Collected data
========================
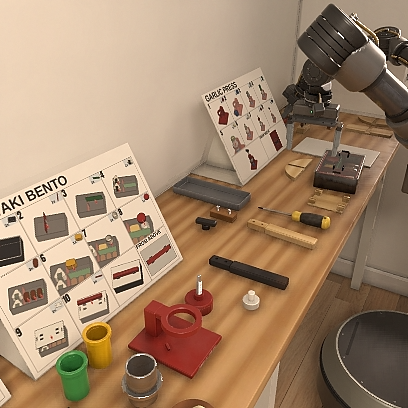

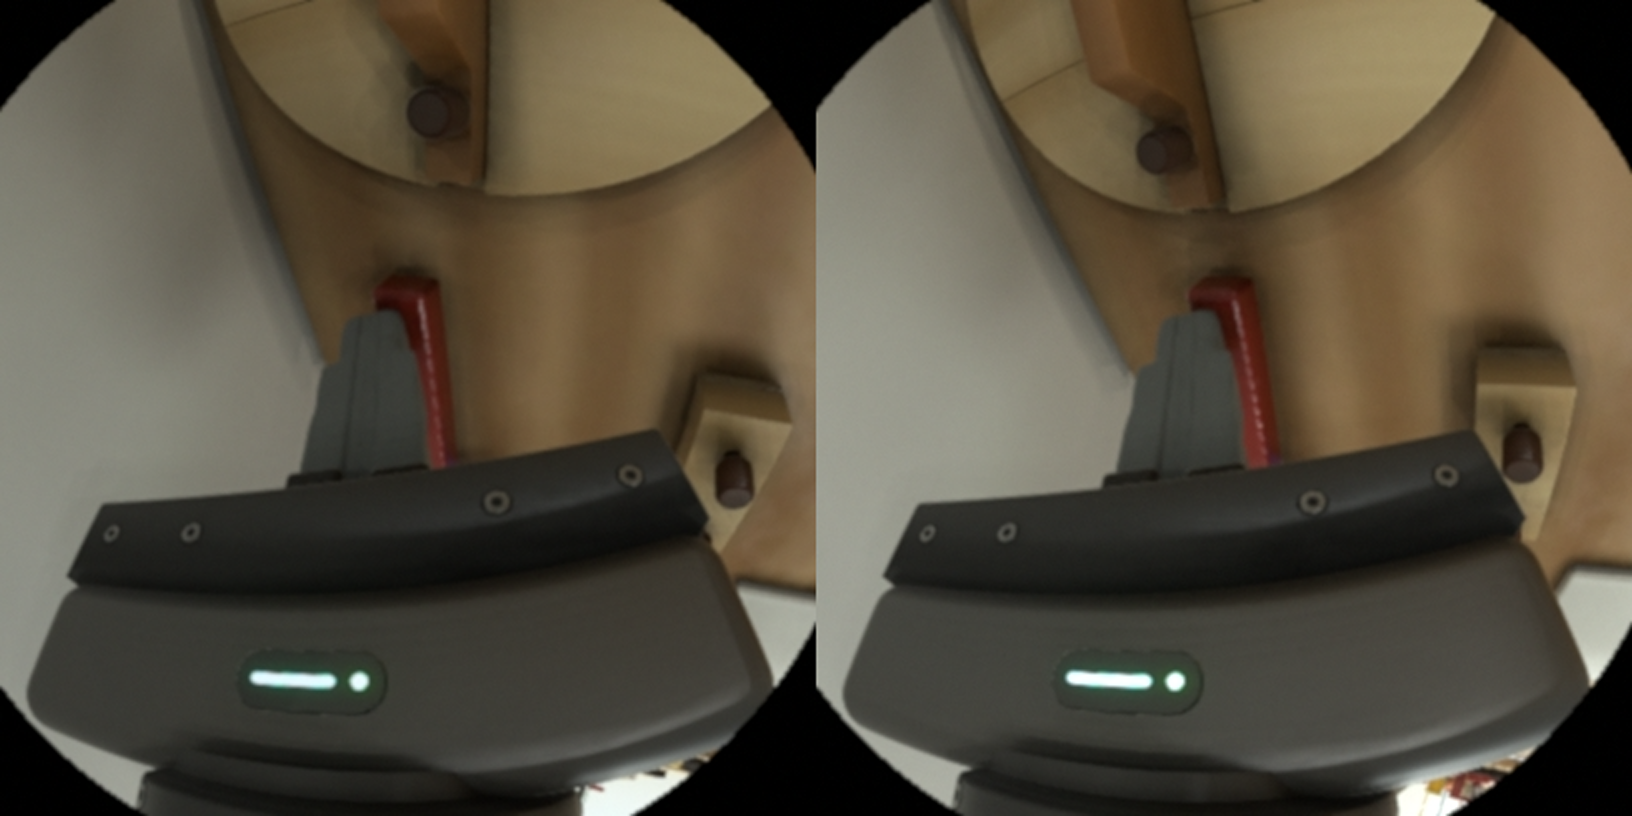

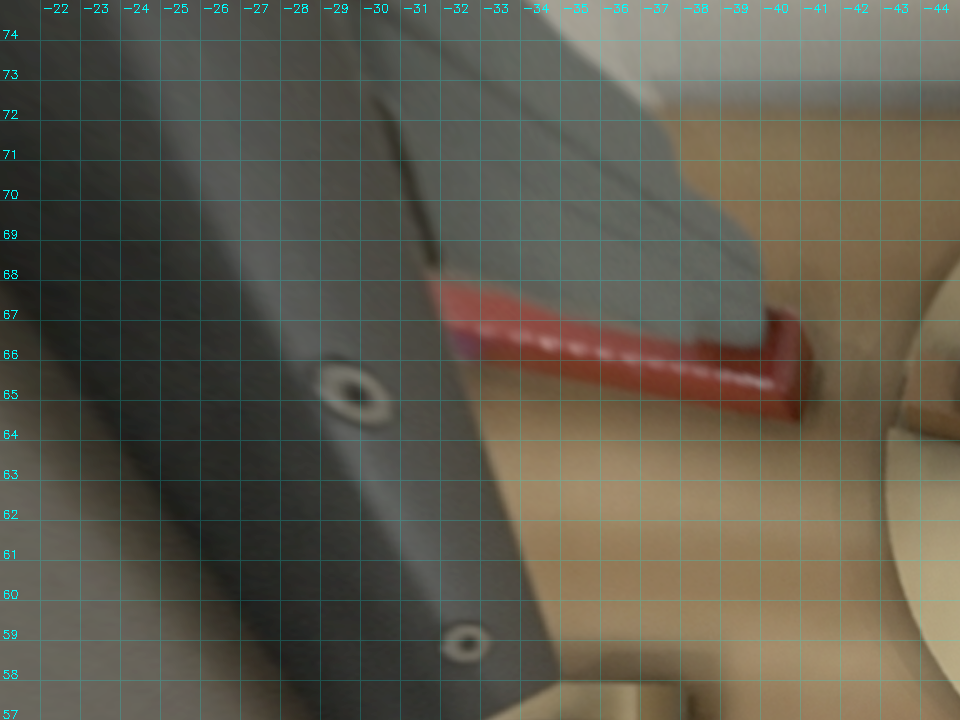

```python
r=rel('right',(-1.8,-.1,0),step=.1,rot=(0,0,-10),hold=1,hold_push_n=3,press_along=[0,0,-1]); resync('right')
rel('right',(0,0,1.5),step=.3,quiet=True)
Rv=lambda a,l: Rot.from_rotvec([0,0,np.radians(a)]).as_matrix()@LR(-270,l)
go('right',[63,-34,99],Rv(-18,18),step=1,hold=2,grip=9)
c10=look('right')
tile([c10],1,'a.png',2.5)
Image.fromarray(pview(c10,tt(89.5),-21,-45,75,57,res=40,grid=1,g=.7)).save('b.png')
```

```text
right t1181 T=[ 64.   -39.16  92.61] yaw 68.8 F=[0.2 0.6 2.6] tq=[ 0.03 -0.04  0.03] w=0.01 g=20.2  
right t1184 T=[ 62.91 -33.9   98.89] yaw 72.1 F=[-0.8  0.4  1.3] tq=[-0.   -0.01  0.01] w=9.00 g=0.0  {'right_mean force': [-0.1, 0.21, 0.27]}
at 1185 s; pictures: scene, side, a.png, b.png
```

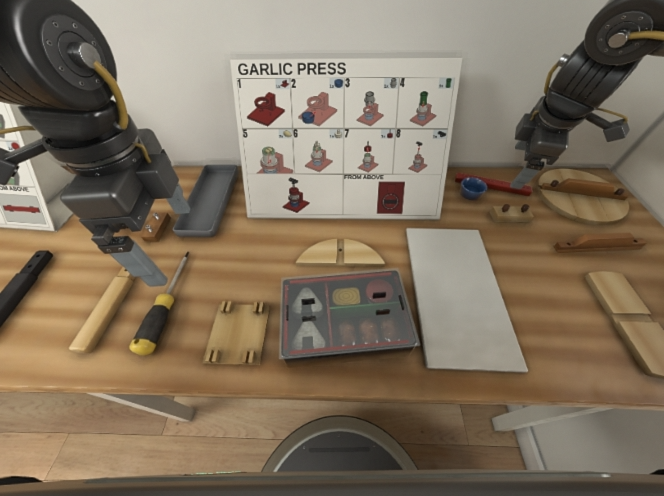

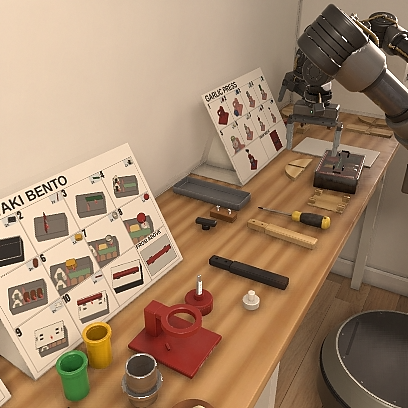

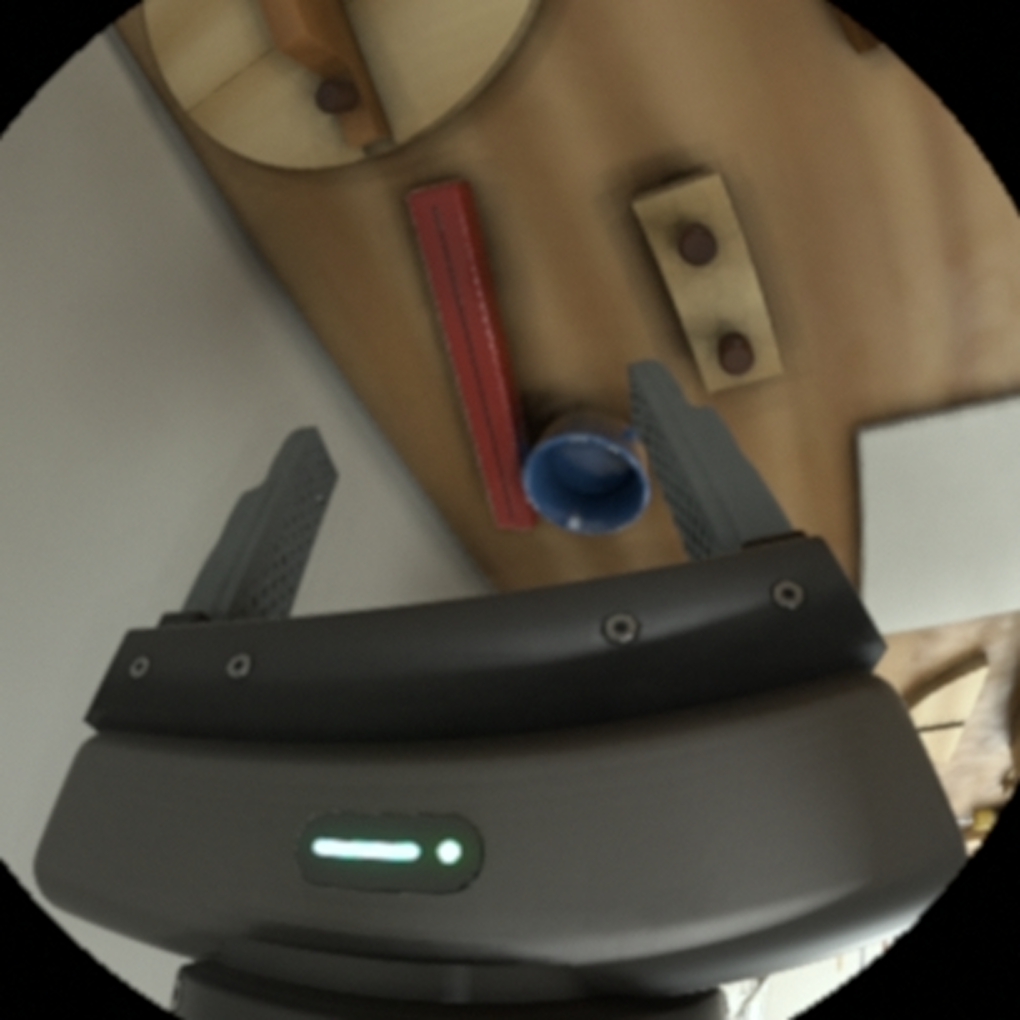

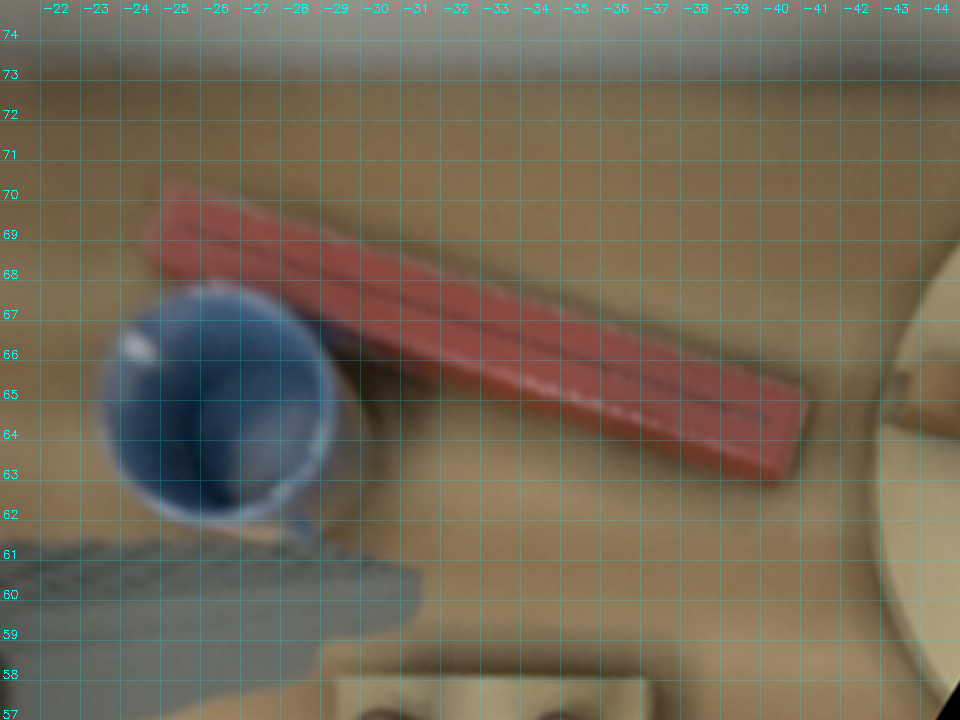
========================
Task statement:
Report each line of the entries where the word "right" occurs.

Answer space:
r=rel('right',(-1.8,-.1,0),step=.1,rot=(0,0,-10),hold=1,hold_push_n=3,press_along=[0,0,-1]); resync('right')
rel('right',(0,0,1.5),step=.3,quiet=True)
go('right',[63,-34,99],Rv(-18,18),step=1,hold=2,grip=9)
c10=look('right')
right t1181 T=[ 64.   -39.16  92.61] yaw 68.8 F=[0.2 0.6 2.6] tq=[ 0.03 -0.04  0.03] w=0.01 g=20.2  
right t1184 T=[ 62.91 -33.9   98.89] yaw 72.1 F=[-0.8  0.4  1.3] tq=[-0.   -0.01  0.01] w=9.00 g=0.0  {'right_mean force': [-0.1, 0.21, 0.27]}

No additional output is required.